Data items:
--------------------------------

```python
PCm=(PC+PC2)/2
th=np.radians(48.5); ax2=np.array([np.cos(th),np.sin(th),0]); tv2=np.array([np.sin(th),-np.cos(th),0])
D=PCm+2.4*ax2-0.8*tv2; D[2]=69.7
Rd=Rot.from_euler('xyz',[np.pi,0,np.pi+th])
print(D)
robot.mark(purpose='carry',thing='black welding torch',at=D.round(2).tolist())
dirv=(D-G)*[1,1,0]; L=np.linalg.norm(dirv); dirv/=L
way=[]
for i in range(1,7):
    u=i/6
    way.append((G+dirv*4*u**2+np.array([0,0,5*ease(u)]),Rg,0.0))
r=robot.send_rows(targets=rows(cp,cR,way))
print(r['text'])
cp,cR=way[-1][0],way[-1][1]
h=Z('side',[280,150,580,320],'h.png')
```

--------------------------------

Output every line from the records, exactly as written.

```python
PCm=(PC+PC2)/2
th=np.radians(48.5); ax2=np.array([np.cos(th),np.sin(th),0]); tv2=np.array([np.sin(th),-np.cos(th),0])
D=PCm+2.4*ax2-0.8*tv2; D[2]=69.7
Rd=Rot.from_euler('xyz',[np.pi,0,np.pi+th])
print(D)
robot.mark(purpose='carry',thing='black welding torch',at=D.round(2).tolist())
dirv=(D-G)*[1,1,0]; L=np.linalg.norm(dirv); dirv/=L
way=[]
for i in range(1,7):
    u=i/6
    way.append((G+dirv*4*u**2+np.array([0,0,5*ease(u)]),Rg,0.0))
r=robot.send_rows(targets=rows(cp,cR,way))
print(r['text'])
cp,cR=way[-1][0],way[-1][1]
h=Z('side',[280,150,580,320],'h.png')
```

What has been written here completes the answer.